Four major Silicon Valley companies have agreed to pay $324.5 million to settle claims brought by employees who accused them of limiting competition by colluding not to poach each other’s talent.
The settlement, between Apple, Google, Intel, Adobe Systems and about 64,000 workers, was disclosed in papers filed late Thursday with a federal court in San Jose.
U.S. District Judge Lucy Koh has been asked to preliminarily approve the accord at a June 19 hearing, over an objection by one of the four named plaintiffs, Michael Devine, who says the settlement let the companies off too easily.
The workers are likely to receive an average of $4,000 apiece under the settlement. Lawyers for the plaintiffs may seek up to 25 percent of the settlement amount in legal fees.

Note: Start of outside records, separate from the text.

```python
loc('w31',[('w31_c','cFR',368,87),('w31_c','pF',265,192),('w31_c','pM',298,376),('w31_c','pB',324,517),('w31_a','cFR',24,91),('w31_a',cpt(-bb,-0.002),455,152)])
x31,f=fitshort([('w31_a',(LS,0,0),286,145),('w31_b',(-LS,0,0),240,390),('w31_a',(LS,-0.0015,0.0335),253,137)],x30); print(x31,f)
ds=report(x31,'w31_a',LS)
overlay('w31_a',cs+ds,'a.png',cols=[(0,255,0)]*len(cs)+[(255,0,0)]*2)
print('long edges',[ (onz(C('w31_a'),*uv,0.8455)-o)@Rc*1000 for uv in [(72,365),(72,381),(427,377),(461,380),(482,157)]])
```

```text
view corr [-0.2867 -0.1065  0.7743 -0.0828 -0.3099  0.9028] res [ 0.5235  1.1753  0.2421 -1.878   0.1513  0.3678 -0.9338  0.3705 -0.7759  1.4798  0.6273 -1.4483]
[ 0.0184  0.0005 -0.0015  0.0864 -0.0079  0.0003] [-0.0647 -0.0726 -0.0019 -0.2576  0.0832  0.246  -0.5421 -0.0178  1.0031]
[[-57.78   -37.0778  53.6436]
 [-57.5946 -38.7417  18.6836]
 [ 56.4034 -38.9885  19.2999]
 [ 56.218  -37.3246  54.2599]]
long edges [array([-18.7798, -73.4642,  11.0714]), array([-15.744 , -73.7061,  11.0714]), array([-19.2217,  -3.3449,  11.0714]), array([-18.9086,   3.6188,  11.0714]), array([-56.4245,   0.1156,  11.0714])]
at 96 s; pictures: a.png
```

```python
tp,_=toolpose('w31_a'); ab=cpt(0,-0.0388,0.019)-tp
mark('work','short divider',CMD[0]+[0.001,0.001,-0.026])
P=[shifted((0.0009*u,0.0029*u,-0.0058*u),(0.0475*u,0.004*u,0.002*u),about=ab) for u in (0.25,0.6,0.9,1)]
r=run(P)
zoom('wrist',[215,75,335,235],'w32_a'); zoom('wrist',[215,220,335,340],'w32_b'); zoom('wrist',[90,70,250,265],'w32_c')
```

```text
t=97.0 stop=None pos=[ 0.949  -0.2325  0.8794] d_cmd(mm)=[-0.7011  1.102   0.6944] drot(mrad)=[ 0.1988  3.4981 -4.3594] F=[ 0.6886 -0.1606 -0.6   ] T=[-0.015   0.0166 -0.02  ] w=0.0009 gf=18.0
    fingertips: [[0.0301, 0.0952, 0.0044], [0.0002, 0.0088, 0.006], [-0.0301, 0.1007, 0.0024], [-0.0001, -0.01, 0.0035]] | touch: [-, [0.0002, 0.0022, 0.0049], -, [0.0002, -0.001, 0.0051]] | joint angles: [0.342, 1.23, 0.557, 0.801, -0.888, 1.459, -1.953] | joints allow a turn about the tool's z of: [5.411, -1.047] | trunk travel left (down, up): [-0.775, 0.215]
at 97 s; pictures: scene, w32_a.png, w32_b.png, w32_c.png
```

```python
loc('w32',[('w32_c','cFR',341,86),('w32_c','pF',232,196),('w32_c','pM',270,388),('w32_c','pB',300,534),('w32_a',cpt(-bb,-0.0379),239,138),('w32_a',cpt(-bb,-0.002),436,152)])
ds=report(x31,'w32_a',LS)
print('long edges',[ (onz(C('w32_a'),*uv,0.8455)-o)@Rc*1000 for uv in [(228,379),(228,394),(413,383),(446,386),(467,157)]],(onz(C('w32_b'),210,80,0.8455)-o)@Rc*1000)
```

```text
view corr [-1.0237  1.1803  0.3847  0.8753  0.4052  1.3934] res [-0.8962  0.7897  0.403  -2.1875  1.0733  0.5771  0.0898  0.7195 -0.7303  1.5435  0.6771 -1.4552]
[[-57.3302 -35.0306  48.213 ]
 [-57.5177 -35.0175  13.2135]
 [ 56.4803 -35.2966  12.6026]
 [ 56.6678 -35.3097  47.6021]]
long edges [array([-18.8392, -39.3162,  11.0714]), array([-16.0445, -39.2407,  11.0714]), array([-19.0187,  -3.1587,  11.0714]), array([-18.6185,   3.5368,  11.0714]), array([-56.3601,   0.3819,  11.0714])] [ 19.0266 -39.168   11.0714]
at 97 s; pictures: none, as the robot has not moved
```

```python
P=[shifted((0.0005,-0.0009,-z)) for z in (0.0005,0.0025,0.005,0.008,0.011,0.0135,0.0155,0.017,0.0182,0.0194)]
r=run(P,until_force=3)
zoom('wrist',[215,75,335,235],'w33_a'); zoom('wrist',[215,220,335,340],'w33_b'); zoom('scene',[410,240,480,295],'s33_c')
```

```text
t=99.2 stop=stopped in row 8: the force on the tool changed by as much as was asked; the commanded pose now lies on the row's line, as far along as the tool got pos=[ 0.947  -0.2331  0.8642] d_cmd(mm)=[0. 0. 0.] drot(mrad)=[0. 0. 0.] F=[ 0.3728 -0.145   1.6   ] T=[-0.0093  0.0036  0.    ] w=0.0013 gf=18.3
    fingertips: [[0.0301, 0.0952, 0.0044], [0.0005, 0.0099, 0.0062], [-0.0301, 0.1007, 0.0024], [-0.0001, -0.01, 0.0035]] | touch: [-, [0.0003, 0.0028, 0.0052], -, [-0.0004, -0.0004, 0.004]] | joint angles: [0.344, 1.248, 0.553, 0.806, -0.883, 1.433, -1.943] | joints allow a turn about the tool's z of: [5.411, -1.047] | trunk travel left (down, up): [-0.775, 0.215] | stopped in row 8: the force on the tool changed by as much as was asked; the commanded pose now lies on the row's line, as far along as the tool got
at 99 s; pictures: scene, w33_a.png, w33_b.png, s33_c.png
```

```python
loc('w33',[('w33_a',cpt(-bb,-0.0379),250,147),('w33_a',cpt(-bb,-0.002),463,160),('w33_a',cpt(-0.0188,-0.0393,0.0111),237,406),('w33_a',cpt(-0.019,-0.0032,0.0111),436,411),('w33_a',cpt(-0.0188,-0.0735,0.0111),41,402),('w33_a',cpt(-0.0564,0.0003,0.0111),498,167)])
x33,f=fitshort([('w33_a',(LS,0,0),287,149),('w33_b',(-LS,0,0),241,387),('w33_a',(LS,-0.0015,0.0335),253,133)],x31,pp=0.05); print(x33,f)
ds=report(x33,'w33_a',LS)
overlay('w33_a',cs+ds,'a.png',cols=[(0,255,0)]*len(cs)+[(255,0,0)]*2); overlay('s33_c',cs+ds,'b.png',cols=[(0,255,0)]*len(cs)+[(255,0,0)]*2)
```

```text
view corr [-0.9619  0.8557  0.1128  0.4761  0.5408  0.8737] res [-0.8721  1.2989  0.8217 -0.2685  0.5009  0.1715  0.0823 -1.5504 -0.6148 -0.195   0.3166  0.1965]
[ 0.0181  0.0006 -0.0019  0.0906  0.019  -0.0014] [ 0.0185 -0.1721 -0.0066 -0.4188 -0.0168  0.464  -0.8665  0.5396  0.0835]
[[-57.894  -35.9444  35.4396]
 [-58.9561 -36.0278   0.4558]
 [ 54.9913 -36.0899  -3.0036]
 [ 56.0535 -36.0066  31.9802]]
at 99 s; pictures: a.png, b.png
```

Filed in 2011, the lawsuit accused Silicon Valley companies of conspiring to limit competition and keep wages down for engineers, programmers and other technical staff.
The case was closely watched because of the potential $9 billion of damages sought, and occasional revelations into Silicon Valley operations. Among the e-mails that became public were pointed ones from Apple co-founder Steve Jobs that at times admonished then-Google chief executive Eric Schmidt to stop raiding his company.
German lawmakers on Friday approved a pension overhaul package that included a much-
criticized provision for some people to retire early on full pensions.
Germany is raising the retirement age to 67 from 65, but it plans to allow people who have paid pension contributions for 45 years to retire at 63 without a financial hit. The latter policy met opposition from business leaders but was included at the insistence of Chancellor Angela Merkel’s center-left coalition partners.
The package also features higher pensions for mothers who stayed at home, advocated by Merkel’s conservatives. Annual costs are expected to total up to $15 billion.
Some business leaders said Berlin is sending the wrong signal by pressing other European countries to raise retirement ages, yet making early retirement easier at home. Germany has forcefully advocated budget discipline as the key to overcoming problems with too much government debt in countries such as Greece, Ireland and Portugal, all of which needed international bailouts.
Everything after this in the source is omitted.